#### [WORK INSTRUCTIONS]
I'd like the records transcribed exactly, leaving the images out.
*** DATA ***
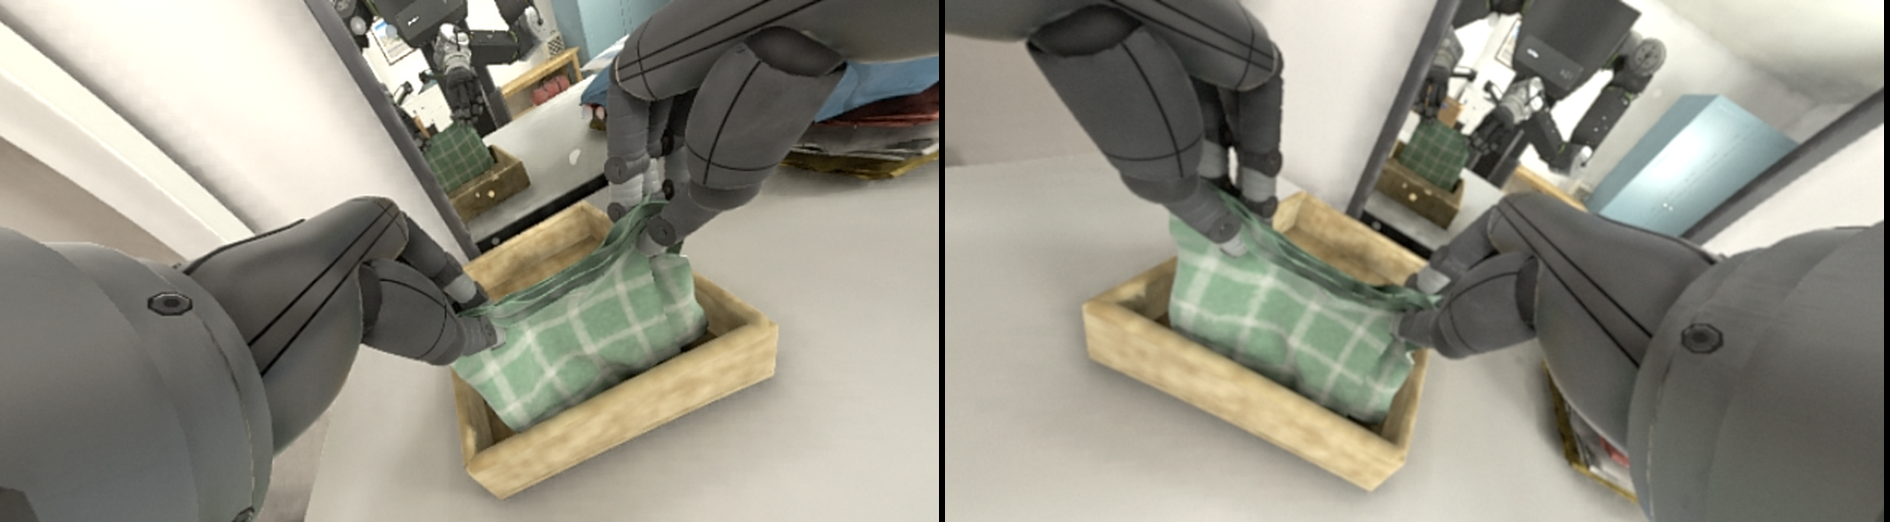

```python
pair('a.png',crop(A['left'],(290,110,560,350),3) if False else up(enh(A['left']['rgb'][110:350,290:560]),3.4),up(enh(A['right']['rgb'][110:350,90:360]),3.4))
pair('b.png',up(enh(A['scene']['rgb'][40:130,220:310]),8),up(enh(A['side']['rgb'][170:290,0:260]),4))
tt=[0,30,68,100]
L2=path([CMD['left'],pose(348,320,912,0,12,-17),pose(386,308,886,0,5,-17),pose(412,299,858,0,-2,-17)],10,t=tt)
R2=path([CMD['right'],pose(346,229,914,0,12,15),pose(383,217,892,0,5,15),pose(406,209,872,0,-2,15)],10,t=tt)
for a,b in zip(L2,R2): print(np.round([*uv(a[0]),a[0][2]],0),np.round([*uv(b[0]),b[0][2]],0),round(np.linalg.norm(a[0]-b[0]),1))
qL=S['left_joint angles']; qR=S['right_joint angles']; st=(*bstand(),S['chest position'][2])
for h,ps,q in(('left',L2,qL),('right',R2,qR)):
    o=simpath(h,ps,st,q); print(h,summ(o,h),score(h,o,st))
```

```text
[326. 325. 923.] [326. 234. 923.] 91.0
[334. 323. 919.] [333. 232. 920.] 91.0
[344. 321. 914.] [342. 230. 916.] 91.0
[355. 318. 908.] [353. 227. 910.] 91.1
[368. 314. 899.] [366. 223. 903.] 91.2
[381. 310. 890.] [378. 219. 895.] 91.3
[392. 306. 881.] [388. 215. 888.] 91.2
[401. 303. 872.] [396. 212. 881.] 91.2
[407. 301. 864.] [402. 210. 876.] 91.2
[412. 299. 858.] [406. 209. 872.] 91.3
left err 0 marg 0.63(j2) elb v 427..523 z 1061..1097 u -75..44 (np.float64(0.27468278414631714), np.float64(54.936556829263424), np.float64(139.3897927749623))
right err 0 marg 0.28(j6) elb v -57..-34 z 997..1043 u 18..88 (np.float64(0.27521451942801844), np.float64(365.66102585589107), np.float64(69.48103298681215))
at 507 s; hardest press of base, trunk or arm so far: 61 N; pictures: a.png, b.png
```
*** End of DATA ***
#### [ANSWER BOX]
```python
pair('a.png',crop(A['left'],(290,110,560,350),3) if False else up(enh(A['left']['rgb'][110:350,290:560]),3.4),up(enh(A['right']['rgb'][110:350,90:360]),3.4))
pair('b.png',up(enh(A['scene']['rgb'][40:130,220:310]),8),up(enh(A['side']['rgb'][170:290,0:260]),4))
tt=[0,30,68,100]
L2=path([CMD['left'],pose(348,320,912,0,12,-17),pose(386,308,886,0,5,-17),pose(412,299,858,0,-2,-17)],10,t=tt)
R2=path([CMD['right'],pose(346,229,914,0,12,15),pose(383,217,892,0,5,15),pose(406,209,872,0,-2,15)],10,t=tt)
for a,b in zip(L2,R2): print(np.round([*uv(a[0]),a[0][2]],0),np.round([*uv(b[0]),b[0][2]],0),round(np.linalg.norm(a[0]-b[0]),1))
qL=S['left_joint angles']; qR=S['right_joint angles']; st=(*bstand(),S['chest position'][2])
for h,ps,q in(('left',L2,qL),('right',R2,qR)):
    o=simpath(h,ps,st,q); print(h,summ(o,h),score(h,o,st))
```

```text
[326. 325. 923.] [326. 234. 923.] 91.0
[334. 323. 919.] [333. 232. 920.] 91.0
[344. 321. 914.] [342. 230. 916.] 91.0
[355. 318. 908.] [353. 227. 910.] 91.1
[368. 314. 899.] [366. 223. 903.] 91.2
[381. 310. 890.] [378. 219. 895.] 91.3
[392. 306. 881.] [388. 215. 888.] 91.2
[401. 303. 872.] [396. 212. 881.] 91.2
[407. 301. 864.] [402. 210. 876.] 91.2
[412. 299. 858.] [406. 209. 872.] 91.3
left err 0 marg 0.63(j2) elb v 427..523 z 1061..1097 u -75..44 (np.float64(0.27468278414631714), np.float64(54.936556829263424), np.float64(139.3897927749623))
right err 0 marg 0.28(j6) elb v -57..-34 z 997..1043 u 18..88 (np.float64(0.27521451942801844), np.float64(365.66102585589107), np.float64(69.48103298681215))
at 507 s; hardest press of base, trunk or arm so far: 61 N; pictures: a.png, b.png
```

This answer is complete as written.